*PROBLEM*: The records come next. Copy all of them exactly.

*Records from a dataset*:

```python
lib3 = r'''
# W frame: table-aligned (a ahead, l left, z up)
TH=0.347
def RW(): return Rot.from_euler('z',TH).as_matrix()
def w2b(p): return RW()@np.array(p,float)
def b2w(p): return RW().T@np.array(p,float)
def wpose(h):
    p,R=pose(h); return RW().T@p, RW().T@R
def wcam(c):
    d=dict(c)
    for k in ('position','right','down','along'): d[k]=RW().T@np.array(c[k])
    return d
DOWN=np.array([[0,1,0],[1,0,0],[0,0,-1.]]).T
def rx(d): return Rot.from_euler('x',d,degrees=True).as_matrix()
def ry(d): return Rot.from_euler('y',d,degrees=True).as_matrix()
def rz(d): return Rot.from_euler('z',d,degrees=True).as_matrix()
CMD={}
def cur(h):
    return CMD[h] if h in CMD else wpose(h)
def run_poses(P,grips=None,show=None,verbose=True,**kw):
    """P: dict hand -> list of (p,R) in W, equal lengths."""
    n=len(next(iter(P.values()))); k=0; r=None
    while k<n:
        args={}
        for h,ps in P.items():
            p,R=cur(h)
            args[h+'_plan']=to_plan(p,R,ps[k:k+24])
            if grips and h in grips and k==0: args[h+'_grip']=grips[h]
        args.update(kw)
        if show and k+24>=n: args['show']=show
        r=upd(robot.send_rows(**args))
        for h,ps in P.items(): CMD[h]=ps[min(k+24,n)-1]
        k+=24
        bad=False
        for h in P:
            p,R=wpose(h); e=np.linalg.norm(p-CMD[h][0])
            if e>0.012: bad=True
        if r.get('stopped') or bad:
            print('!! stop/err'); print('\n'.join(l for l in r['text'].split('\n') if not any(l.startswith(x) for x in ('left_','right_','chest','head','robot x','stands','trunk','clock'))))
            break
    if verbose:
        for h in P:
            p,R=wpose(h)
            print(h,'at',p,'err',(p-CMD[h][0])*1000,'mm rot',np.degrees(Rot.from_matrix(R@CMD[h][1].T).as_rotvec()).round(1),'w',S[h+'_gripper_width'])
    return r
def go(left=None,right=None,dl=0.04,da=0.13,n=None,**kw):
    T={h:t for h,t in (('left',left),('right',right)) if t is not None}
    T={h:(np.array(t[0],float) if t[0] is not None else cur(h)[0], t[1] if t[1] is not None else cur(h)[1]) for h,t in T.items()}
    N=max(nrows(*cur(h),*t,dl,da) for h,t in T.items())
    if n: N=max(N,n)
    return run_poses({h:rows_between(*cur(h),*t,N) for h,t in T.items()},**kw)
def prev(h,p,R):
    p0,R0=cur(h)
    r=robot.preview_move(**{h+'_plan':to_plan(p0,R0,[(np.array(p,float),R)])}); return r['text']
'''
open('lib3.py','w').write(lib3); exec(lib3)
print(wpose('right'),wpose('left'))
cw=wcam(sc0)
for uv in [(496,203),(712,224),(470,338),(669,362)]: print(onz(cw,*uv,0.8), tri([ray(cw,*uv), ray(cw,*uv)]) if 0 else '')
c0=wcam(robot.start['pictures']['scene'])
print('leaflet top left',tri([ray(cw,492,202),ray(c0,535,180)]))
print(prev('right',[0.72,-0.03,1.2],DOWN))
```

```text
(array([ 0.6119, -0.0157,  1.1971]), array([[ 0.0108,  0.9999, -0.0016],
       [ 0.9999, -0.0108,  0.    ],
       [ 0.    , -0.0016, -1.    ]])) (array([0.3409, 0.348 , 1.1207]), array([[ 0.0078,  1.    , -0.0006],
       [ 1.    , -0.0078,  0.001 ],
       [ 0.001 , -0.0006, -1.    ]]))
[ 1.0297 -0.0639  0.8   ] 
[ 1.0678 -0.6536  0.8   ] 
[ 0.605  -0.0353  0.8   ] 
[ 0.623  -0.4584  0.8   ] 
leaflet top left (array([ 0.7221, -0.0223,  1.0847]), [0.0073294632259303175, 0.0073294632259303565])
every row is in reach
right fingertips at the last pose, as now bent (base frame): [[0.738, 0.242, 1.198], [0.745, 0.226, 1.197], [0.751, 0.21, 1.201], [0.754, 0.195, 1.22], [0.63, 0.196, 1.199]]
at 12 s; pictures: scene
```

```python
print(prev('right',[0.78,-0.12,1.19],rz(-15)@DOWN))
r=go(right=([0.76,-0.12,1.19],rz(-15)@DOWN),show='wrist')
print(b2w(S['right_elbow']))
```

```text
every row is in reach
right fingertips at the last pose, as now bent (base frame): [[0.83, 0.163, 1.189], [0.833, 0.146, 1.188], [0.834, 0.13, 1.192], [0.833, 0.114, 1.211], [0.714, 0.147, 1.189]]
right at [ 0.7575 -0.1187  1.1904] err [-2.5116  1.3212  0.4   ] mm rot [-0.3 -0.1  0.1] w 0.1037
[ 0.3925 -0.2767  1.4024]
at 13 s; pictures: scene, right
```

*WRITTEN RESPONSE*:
```python
lib3 = r'''
# W frame: table-aligned (a ahead, l left, z up)
TH=0.347
def RW(): return Rot.from_euler('z',TH).as_matrix()
def w2b(p): return RW()@np.array(p,float)
def b2w(p): return RW().T@np.array(p,float)
def wpose(h):
    p,R=pose(h); return RW().T@p, RW().T@R
def wcam(c):
    d=dict(c)
    for k in ('position','right','down','along'): d[k]=RW().T@np.array(c[k])
    return d
DOWN=np.array([[0,1,0],[1,0,0],[0,0,-1.]]).T
def rx(d): return Rot.from_euler('x',d,degrees=True).as_matrix()
def ry(d): return Rot.from_euler('y',d,degrees=True).as_matrix()
def rz(d): return Rot.from_euler('z',d,degrees=True).as_matrix()
CMD={}
def cur(h):
    return CMD[h] if h in CMD else wpose(h)
def run_poses(P,grips=None,show=None,verbose=True,**kw):
    """P: dict hand -> list of (p,R) in W, equal lengths."""
    n=len(next(iter(P.values()))); k=0; r=None
    while k<n:
        args={}
        for h,ps in P.items():
            p,R=cur(h)
            args[h+'_plan']=to_plan(p,R,ps[k:k+24])
            if grips and h in grips and k==0: args[h+'_grip']=grips[h]
        args.update(kw)
        if show and k+24>=n: args['show']=show
        r=upd(robot.send_rows(**args))
        for h,ps in P.items(): CMD[h]=ps[min(k+24,n)-1]
        k+=24
        bad=False
        for h in P:
            p,R=wpose(h); e=np.linalg.norm(p-CMD[h][0])
            if e>0.012: bad=True
        if r.get('stopped') or bad:
            print('!! stop/err'); print('\n'.join(l for l in r['text'].split('\n') if not any(l.startswith(x) for x in ('left_','right_','chest','head','robot x','stands','trunk','clock'))))
            break
    if verbose:
        for h in P:
            p,R=wpose(h)
            print(h,'at',p,'err',(p-CMD[h][0])*1000,'mm rot',np.degrees(Rot.from_matrix(R@CMD[h][1].T).as_rotvec()).round(1),'w',S[h+'_gripper_width'])
    return r
def go(left=None,right=None,dl=0.04,da=0.13,n=None,**kw):
    T={h:t for h,t in (('left',left),('right',right)) if t is not None}
    T={h:(np.array(t[0],float) if t[0] is not None else cur(h)[0], t[1] if t[1] is not None else cur(h)[1]) for h,t in T.items()}
    N=max(nrows(*cur(h),*t,dl,da) for h,t in T.items())
    if n: N=max(N,n)
    return run_poses({h:rows_between(*cur(h),*t,N) for h,t in T.items()},**kw)
def prev(h,p,R):
    p0,R0=cur(h)
    r=robot.preview_move(**{h+'_plan':to_plan(p0,R0,[(np.array(p,float),R)])}); return r['text']
'''
open('lib3.py','w').write(lib3); exec(lib3)
print(wpose('right'),wpose('left'))
cw=wcam(sc0)
for uv in [(496,203),(712,224),(470,338),(669,362)]: print(onz(cw,*uv,0.8), tri([ray(cw,*uv), ray(cw,*uv)]) if 0 else '')
c0=wcam(robot.start['pictures']['scene'])
print('leaflet top left',tri([ray(cw,492,202),ray(c0,535,180)]))
print(prev('right',[0.72,-0.03,1.2],DOWN))
```

```text
(array([ 0.6119, -0.0157,  1.1971]), array([[ 0.0108,  0.9999, -0.0016],
       [ 0.9999, -0.0108,  0.    ],
       [ 0.    , -0.0016, -1.    ]])) (array([0.3409, 0.348 , 1.1207]), array([[ 0.0078,  1.    , -0.0006],
       [ 1.    , -0.0078,  0.001 ],
       [ 0.001 , -0.0006, -1.    ]]))
[ 1.0297 -0.0639  0.8   ] 
[ 1.0678 -0.6536  0.8   ] 
[ 0.605  -0.0353  0.8   ] 
[ 0.623  -0.4584  0.8   ] 
leaflet top left (array([ 0.7221, -0.0223,  1.0847]), [0.0073294632259303175, 0.0073294632259303565])
every row is in reach
right fingertips at the last pose, as now bent (base frame): [[0.738, 0.242, 1.198], [0.745, 0.226, 1.197], [0.751, 0.21, 1.201], [0.754, 0.195, 1.22], [0.63, 0.196, 1.199]]
at 12 s; pictures: scene
```

```python
print(prev('right',[0.78,-0.12,1.19],rz(-15)@DOWN))
r=go(right=([0.76,-0.12,1.19],rz(-15)@DOWN),show='wrist')
print(b2w(S['right_elbow']))
```

```text
every row is in reach
right fingertips at the last pose, as now bent (base frame): [[0.83, 0.163, 1.189], [0.833, 0.146, 1.188], [0.834, 0.13, 1.192], [0.833, 0.114, 1.211], [0.714, 0.147, 1.189]]
right at [ 0.7575 -0.1187  1.1904] err [-2.5116  1.3212  0.4   ] mm rot [-0.3 -0.1  0.1] w 0.1037
[ 0.3925 -0.2767  1.4024]
at 13 s; pictures: scene, right
```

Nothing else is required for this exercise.